Student Teacher Evaluation 1971

I recently found my student teacher evaluation. It’s nearly thirty-eight years old – an interesting prediction about what would eventually emerge as my teaching style. At the time, I was a senior at Hartwick College in Oneonta NY. I student taught at very small rural school in South New Berlin NY. It was a K-12 central school of about 300 students with a senior class of about a dozen.  You can download my first evaluation here. (348KB pdf)  
I’ve included a few comments from my college supervisor:

You have no problem with class control when you wanted it. – I suggest you get it as soon as you are ready to start.
Learning cannot go on to any great extent, if half the students are talking.

And I especially like this one – what an image!

Climb on them and let them know what you expect.

[Ironically, I was teaching a lesson on Ghandi and civil disobedience!]
I suspect my college supervisor was hoping to see a well-organized lecture with attentive students busy taking notes.
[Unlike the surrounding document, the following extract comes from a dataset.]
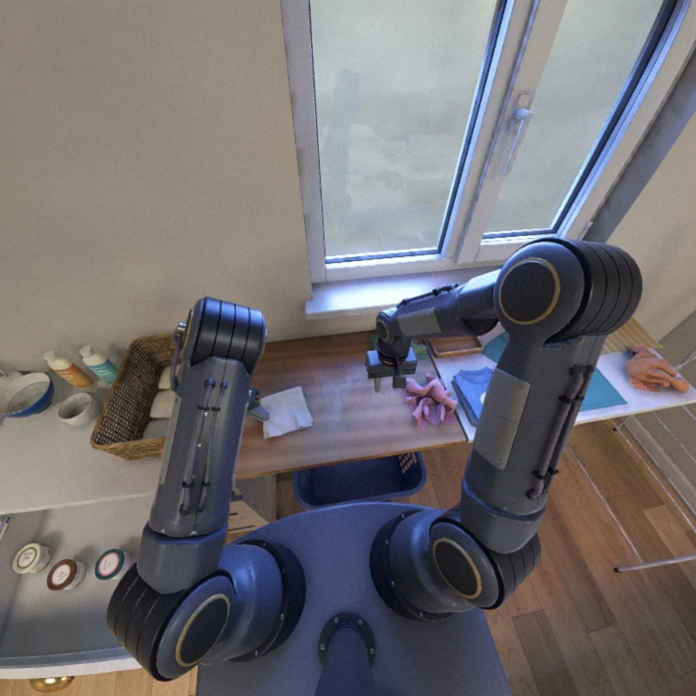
At the time, I was just stumbling along trying to figure out how to engage my kid in their learning. After teaching few years,  I realized it involved shifting my role from information dispenser to designer of learning environment. For example, I had to learn not to reply to every student response during a whole group discussion. That teacher-dominated discussion was only teaching my students that none of their comments had any value, until I “approved” them. As more experienced teacher, my classes were filled with student discussion – the difference was, I had well-planned formats that encouraged all students to reflect and contribute. Unlike my college supervisor, I do believe learning can go on with all the students talking!
BTW: I did see one positive in my student teacher evaluation. In the space for “Chalkboard Work.” He had written “used overhead.”  Guess I was into cutting-edge technology from the earliest days of my career.

3 Replies to “Student Teacher Evaluation 1971”
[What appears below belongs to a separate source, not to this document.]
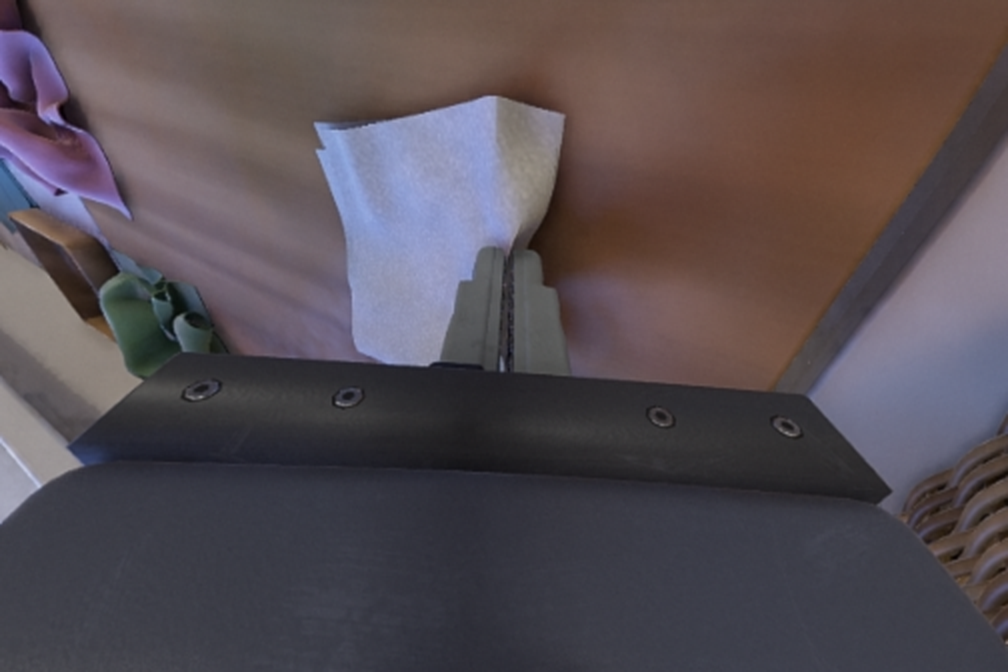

  1. I connected with your statement about moving from a dispenser of knowledge to a designer of learning environments. When I began teaching, I must admit that I was impressed with the lectures I designed and the worksheets that I created (those available through the textbook company were insufficient). But I soon realized my students were as bored as I had been when I endured high school. It was when I learned to be quiet–what Finkel called Teaching With Your Mouth Shut–that students began to learn…and I did as well.

  2. Randy,

    I remember as new teacher thinking it was my job to read and synthesize all the learning into a fascinating lecture for my students. I was most likely the best student in the class.

    Thanks for the tip on Finkel’s book. It looks interesting – I ordered it!